The definition of "private cloud" tends to vary from source to source, but at First American Corp. in Santa Ana, Calif., which is building a private cloud, the benefits are crystal clear: the project will eliminate busy work for IT professionals while giving users more control over their IT resources.

First American began moving from a physical to a virtual environment four years ago, and now has 5,000 VMware virtual machines running most of its critical business applications. While the virtualization project was designed to reduce the burden of managing physical hardware, Jake Seitz, chief enterprise architect at the financial services firm, says the company is going a step further with an internal cloud that will reduce the time IT spends spinning up VMs.

"I don't think it makes a lot of sense for us to be paying tier 3 engineering folks and so on to bush a button to spin up a VM," Seitz says. "I think it's foolish and it's one of the first ways of using resources."

First American is building a self-service interface -- powered by VMware on the back end and Microsoft SharePoint on the front end -- that will let employees provision their own resources.

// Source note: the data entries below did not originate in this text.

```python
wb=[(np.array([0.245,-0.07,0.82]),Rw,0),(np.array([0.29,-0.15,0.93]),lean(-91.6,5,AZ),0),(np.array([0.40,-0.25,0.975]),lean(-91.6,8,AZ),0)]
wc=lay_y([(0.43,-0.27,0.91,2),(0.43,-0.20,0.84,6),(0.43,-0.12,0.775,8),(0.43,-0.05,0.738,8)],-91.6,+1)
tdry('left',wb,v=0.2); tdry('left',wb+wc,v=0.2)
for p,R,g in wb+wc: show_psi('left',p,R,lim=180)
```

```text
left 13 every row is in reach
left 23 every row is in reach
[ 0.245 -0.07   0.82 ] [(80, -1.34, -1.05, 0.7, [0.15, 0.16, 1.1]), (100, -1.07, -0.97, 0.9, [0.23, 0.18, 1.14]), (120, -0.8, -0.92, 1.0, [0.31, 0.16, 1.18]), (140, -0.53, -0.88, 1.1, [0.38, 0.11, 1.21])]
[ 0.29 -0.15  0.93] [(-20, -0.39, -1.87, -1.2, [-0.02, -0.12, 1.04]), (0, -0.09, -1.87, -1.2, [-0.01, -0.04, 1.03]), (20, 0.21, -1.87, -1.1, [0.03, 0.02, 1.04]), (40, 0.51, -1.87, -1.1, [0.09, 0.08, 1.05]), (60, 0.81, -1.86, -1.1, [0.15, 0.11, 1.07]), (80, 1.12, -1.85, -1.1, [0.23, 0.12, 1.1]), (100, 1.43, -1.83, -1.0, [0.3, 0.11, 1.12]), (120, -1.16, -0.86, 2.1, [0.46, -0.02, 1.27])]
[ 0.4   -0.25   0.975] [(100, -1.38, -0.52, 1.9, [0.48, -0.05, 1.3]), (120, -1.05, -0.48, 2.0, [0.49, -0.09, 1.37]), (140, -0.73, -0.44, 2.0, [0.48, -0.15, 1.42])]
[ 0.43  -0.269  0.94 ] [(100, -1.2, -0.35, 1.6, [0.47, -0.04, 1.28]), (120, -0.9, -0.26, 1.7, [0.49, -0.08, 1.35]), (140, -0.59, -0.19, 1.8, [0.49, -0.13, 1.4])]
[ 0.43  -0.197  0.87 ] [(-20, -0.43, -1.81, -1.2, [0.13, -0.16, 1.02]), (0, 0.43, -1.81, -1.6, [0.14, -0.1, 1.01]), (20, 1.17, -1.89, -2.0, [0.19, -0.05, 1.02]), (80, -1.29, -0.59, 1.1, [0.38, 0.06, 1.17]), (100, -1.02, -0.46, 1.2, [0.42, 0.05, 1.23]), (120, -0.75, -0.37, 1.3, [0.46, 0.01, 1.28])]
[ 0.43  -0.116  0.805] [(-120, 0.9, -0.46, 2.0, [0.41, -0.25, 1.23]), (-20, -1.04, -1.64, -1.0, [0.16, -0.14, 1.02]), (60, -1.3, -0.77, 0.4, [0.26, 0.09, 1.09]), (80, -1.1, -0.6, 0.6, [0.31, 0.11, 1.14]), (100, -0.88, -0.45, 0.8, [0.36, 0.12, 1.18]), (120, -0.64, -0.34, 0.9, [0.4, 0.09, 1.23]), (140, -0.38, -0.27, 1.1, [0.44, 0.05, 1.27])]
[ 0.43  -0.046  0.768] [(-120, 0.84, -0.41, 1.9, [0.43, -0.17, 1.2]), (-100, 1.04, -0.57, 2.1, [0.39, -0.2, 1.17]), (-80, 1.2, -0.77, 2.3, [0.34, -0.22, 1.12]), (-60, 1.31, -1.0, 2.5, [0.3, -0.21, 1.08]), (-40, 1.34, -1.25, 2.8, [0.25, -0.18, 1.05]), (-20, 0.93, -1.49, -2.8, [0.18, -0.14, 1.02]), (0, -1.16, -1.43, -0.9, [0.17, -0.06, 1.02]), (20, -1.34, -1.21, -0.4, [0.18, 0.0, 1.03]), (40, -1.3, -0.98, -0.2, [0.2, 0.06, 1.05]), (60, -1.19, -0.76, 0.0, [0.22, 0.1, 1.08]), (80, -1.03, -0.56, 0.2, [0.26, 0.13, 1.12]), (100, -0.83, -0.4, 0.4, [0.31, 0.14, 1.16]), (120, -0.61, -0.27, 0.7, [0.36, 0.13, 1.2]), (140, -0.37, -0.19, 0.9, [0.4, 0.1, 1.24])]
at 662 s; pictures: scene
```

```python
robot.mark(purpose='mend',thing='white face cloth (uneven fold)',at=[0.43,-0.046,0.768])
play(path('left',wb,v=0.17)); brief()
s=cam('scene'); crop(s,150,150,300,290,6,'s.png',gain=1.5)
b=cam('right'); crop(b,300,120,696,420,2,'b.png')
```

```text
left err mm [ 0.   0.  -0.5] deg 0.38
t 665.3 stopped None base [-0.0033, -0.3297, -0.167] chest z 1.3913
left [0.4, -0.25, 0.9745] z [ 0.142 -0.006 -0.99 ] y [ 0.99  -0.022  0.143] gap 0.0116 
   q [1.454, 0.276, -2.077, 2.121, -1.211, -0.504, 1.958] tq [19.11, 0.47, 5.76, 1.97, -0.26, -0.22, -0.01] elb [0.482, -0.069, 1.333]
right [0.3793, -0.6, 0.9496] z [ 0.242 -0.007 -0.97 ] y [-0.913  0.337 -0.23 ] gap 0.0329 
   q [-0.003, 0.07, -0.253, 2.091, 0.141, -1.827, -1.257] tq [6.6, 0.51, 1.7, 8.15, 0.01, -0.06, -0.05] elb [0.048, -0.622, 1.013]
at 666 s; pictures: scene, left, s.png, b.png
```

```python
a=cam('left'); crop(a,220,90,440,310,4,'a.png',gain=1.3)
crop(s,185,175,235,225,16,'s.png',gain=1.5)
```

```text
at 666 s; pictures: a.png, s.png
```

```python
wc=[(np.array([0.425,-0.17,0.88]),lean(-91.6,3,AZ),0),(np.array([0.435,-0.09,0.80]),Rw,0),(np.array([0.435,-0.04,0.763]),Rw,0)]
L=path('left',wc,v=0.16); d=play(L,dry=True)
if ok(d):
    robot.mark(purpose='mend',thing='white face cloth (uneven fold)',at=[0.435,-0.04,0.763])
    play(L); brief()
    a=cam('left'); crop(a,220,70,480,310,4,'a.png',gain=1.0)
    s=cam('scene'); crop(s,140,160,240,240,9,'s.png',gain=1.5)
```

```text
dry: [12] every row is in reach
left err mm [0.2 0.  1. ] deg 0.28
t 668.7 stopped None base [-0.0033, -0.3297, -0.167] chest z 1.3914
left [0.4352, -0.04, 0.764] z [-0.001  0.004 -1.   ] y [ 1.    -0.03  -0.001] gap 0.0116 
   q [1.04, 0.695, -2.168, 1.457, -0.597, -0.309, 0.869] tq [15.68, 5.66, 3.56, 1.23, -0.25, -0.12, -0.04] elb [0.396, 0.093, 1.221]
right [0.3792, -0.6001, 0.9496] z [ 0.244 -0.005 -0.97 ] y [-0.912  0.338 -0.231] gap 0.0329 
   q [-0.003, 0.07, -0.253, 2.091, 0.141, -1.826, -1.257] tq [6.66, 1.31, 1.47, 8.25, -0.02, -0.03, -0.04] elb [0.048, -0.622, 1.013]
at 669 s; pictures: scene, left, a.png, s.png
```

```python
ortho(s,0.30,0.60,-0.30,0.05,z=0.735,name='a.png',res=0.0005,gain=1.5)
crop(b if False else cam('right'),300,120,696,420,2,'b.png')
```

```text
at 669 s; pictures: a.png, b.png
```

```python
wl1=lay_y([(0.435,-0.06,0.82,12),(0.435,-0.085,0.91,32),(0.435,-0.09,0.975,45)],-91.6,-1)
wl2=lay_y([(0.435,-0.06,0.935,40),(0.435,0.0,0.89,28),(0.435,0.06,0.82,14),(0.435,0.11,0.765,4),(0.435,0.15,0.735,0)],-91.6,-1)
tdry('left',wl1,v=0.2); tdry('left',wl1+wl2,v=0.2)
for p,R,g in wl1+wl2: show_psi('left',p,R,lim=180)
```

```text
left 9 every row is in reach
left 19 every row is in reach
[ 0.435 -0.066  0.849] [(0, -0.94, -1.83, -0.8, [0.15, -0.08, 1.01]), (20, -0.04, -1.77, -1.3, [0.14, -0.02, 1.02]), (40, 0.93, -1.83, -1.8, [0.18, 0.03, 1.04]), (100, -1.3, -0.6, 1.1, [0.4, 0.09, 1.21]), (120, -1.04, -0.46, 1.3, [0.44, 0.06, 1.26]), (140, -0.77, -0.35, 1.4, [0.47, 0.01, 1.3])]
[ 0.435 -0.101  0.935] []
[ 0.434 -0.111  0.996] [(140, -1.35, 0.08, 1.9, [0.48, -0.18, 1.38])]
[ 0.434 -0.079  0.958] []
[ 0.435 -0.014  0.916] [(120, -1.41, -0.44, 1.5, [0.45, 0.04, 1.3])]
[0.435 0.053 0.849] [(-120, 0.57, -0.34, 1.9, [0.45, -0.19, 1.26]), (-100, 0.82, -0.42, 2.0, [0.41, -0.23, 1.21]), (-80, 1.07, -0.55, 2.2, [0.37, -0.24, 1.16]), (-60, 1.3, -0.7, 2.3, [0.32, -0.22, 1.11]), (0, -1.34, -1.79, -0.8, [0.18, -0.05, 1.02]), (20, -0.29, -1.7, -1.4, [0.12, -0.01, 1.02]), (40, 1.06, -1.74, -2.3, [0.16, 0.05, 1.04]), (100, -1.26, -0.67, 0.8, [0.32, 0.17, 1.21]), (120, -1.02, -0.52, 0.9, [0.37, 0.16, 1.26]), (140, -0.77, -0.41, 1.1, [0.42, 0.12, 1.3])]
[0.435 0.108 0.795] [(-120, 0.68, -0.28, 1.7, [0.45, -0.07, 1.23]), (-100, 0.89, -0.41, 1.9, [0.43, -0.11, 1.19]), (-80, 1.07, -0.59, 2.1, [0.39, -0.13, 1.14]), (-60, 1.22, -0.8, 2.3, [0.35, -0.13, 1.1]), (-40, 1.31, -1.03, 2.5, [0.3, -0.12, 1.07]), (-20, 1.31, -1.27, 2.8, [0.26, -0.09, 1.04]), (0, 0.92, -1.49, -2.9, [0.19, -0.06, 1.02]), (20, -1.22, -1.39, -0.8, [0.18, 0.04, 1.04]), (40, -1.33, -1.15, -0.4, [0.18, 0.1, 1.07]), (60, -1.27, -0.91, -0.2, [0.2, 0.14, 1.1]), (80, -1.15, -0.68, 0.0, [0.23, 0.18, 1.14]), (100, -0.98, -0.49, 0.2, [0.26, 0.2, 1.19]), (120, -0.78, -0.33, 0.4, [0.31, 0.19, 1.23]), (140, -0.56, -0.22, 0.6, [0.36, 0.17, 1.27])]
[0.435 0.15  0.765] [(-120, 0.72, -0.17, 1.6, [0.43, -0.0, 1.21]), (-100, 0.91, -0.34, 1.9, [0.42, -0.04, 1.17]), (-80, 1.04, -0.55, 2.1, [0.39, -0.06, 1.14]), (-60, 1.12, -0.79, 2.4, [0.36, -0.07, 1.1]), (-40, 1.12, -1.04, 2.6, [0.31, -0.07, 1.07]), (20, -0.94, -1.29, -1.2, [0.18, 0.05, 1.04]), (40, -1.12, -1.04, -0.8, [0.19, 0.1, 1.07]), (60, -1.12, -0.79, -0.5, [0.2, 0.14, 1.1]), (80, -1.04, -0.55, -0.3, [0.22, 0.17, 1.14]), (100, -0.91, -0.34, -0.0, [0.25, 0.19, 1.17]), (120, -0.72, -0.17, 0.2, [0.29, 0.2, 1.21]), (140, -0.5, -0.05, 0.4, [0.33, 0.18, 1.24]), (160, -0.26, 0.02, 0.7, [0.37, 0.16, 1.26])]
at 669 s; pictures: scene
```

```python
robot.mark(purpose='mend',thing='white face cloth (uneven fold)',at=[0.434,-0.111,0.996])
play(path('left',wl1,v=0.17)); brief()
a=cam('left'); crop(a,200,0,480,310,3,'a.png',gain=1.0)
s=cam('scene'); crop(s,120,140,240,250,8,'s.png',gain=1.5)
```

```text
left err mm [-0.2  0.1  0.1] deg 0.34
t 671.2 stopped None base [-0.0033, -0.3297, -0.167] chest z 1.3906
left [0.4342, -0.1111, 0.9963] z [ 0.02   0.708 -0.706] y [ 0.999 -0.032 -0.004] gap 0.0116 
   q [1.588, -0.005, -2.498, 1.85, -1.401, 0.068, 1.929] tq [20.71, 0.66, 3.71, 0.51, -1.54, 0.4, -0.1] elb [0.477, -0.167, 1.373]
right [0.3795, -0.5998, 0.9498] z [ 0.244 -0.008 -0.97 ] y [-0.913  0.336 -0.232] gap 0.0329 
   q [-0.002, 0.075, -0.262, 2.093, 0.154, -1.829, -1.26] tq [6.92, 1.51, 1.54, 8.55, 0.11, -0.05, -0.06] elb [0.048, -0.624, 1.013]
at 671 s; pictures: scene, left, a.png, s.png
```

Another key vendor is F5 Networks, whose BIG-IP devices provide content delivery, load balancing and disaster recovery between First American's two data centers in California and Texas.

"For us, self-service means we'll let the user interact directly with the cloud," Seitz says. "The end user can provision their entire environment. We're not limiting them to 'you can only build Windows or SQL or a development environment.' They can literally say 'I need to add 2,000 people for mailboxes.' They don't need to know all the things on the back end."

First American, a services provider in the insurance and mortgage industries, has about 45,000 users worldwide. The private cloud is in beta, and Seitz hopes to have most IT services delivered through the cloud within two years. After introducing the self-service interface, the next major step is to roll out a metered billing system to charge users for the cloud resources they consume.

Public cloud services didn't make sense for First American, which must deal with numerous legal and compliance issues.

"There are a lot of laws we have to abide by," Seitz says. Not using the public cloud "had nothing to do with technology. It came down to where is the data and what do we do if something happens."

Seitz expects the biggest challenges in implementing the private cloud to revolve not around technology but user awareness and training. When First American started using virtualization and delivering applications from a multi-tenant environment, "people got really nervous when they didn't own a specific piece of hardware in that rack, in that row," he says.

"Now we're moving into what we call cloud computing and again were going through the same cycle of user awareness and 'don't worry about it, it's here, you have the same SLA you had before, but it's actually a little better and financially it makes more sense for you,'" he says.

Eventually, Seitz expects users to embrace the private cloud and self-service attributes because "most of our folks, they don't want to deal with IT, quite simply."

With virtualization, First American initially set it up so users could opt in only if they wanted to, but eventually made virtualization the standard that everyone in the company used. Ultimately, Seitz says it will be the same with First American's private cloud.

"I suspect that cloud computing will be the same way two years from now, where you have to make a business case for not being in it," he says.

Not every application can be moved into the cloud, at least initially, however. First American has not been able to move every application onto VMware-based machines, and since the private cloud is backed by virtualization the same policies will hold true there.

Telephony and other First American applications that require specialized hardware have not been moved into a virtualized environment, and some Microsoft and Oracle applications have not been virtualized because of problems with vendor support.

"Even if things are good candidates for virtualization, it's a completely different story if the software or hardware vendor will support them," Seitz says. "In some applications we have to have that support, so it doesn't make financial sense [to virtualize]."